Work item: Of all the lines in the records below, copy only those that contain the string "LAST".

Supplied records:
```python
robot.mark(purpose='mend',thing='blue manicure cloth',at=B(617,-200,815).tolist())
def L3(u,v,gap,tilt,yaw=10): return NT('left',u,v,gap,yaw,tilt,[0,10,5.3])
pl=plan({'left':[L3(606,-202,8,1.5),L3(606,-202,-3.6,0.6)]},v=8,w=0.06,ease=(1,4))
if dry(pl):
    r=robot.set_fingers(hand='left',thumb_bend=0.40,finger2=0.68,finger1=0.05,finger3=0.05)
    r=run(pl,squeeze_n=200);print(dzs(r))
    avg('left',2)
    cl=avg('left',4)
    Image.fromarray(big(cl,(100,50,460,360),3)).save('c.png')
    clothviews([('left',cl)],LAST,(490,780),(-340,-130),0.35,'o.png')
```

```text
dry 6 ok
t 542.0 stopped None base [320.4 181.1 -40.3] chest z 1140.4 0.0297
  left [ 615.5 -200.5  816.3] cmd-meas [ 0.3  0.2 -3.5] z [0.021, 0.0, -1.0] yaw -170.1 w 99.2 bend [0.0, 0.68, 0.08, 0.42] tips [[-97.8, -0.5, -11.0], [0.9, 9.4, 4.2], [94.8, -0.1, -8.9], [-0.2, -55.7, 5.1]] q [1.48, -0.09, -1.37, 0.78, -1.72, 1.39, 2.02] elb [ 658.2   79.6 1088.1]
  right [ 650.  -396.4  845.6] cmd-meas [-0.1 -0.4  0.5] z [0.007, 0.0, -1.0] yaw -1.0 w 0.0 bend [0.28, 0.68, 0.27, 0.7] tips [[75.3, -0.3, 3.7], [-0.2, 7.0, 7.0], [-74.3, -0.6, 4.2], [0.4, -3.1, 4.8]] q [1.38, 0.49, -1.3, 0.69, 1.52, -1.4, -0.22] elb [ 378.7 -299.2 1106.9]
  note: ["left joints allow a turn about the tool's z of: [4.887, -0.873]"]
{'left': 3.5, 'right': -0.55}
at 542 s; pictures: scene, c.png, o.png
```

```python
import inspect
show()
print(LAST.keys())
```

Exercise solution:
    clothviews([('left',cl)],LAST,(490,780),(-340,-130),0.35,'o.png')
print(LAST.keys())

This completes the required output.